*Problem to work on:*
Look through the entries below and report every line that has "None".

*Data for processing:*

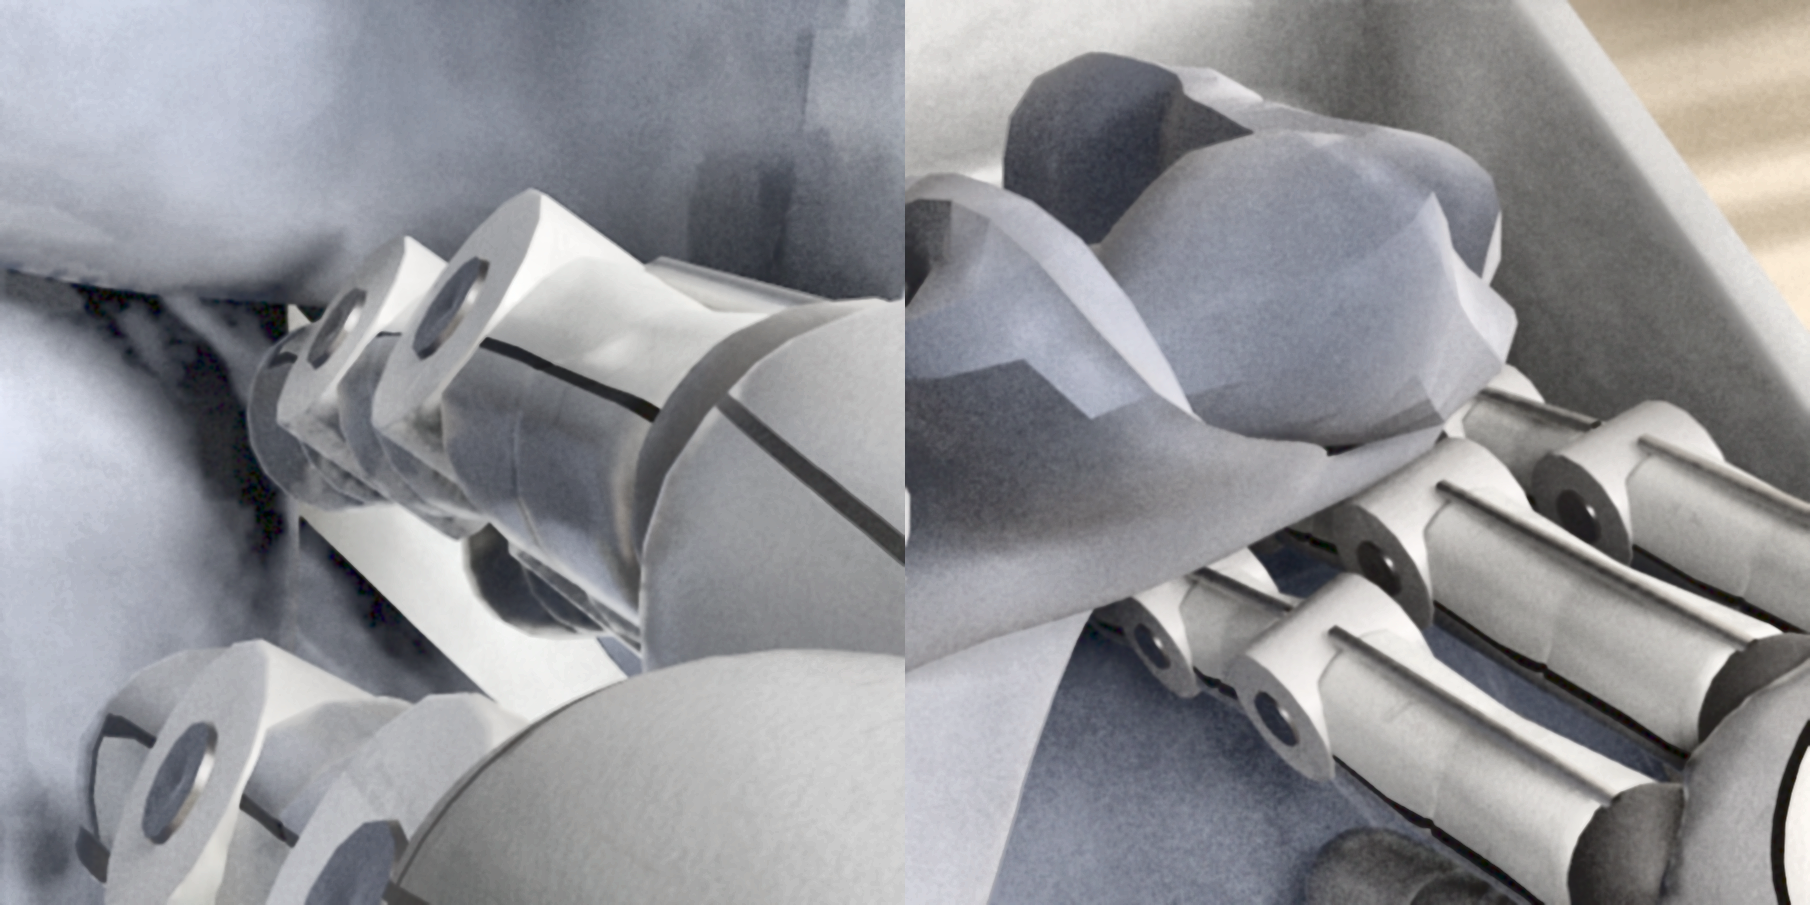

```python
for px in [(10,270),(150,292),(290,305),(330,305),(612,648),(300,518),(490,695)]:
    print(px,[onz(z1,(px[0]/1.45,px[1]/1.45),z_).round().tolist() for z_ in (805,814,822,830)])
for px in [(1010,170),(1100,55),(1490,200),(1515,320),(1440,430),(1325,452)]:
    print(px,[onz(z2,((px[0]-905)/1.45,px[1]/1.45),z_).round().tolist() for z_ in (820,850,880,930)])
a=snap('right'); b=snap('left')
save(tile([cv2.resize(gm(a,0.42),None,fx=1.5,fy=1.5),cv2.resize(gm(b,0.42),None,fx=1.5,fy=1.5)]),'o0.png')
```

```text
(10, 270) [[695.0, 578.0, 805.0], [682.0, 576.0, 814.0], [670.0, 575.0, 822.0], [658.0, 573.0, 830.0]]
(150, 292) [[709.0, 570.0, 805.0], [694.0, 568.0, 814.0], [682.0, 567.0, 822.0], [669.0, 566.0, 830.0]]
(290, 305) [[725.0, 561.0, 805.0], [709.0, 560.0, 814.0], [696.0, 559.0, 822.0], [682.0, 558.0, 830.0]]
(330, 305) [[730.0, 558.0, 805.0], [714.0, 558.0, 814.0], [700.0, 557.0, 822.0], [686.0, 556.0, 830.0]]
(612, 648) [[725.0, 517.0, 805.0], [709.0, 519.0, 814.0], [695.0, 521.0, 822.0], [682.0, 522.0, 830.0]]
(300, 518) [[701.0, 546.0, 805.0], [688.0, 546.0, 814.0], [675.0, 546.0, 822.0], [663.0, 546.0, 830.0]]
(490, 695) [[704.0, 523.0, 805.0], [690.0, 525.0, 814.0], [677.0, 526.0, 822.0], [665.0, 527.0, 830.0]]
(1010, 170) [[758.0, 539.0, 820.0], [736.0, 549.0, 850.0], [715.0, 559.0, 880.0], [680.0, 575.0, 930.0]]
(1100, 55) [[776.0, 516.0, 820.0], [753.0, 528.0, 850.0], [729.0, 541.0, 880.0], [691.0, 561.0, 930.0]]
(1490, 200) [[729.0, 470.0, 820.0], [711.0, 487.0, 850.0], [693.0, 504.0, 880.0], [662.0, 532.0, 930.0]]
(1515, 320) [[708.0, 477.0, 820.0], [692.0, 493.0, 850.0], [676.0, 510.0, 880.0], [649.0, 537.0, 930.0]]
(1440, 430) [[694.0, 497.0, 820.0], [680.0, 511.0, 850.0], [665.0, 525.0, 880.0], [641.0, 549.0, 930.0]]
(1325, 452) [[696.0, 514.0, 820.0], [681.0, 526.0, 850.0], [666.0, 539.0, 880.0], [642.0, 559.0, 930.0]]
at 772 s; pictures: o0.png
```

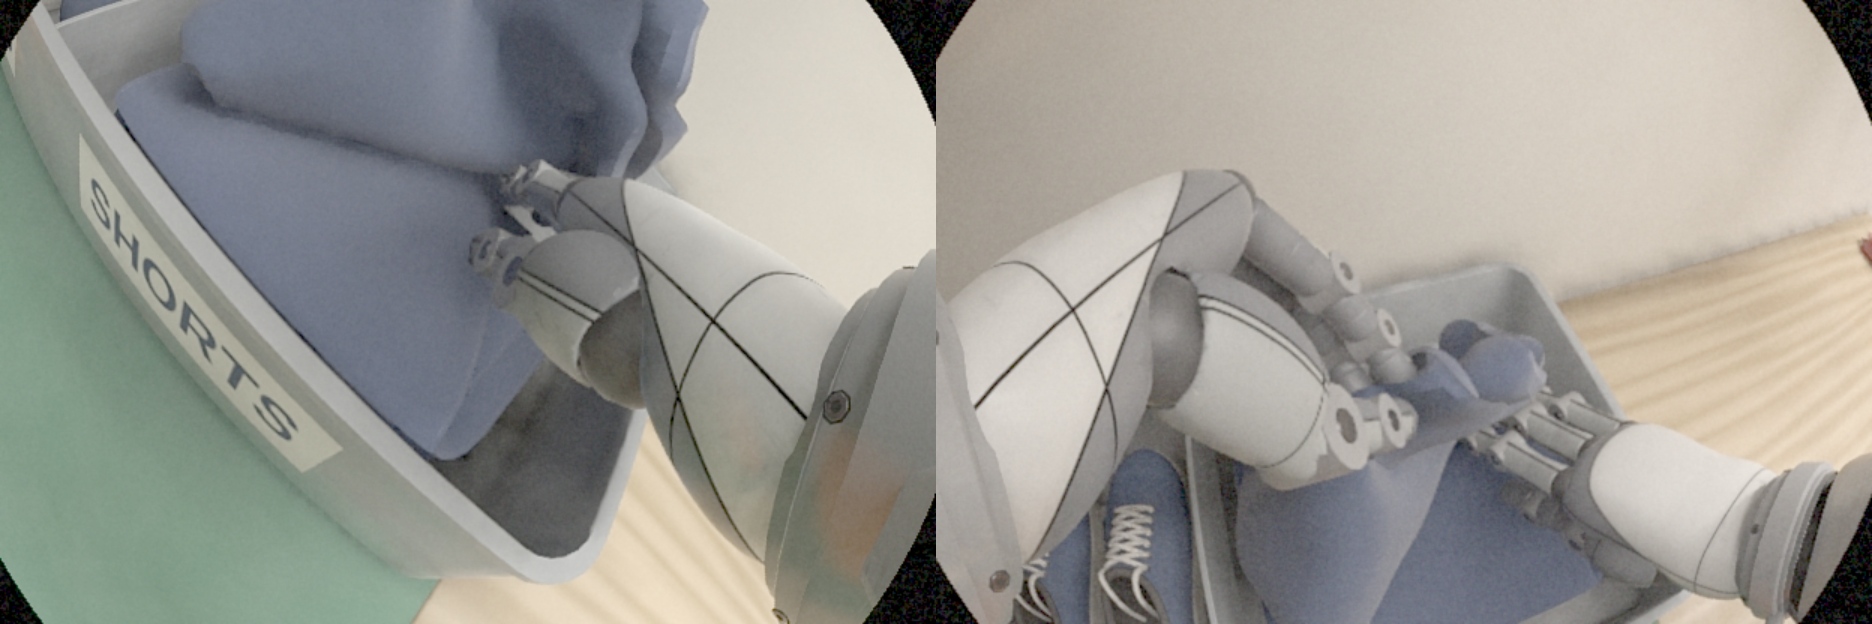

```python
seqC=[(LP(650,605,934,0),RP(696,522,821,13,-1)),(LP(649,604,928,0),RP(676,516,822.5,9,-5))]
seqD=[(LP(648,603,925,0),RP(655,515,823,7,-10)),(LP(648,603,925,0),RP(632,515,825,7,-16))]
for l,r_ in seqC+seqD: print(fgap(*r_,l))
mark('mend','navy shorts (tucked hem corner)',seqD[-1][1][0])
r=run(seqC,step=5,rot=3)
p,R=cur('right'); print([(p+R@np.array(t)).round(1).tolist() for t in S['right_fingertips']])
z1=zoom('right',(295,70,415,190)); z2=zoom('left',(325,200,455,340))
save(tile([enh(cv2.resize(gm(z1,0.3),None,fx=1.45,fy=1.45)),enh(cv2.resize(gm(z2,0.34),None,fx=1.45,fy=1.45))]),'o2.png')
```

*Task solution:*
save(tile([cv2.resize(gm(a,0.42),None,fx=1.5,fy=1.5),cv2.resize(gm(b,0.42),None,fx=1.5,fy=1.5)]),'o0.png')
save(tile([enh(cv2.resize(gm(z1,0.3),None,fx=1.45,fy=1.45)),enh(cv2.resize(gm(z2,0.34),None,fx=1.45,fy=1.45))]),'o2.png')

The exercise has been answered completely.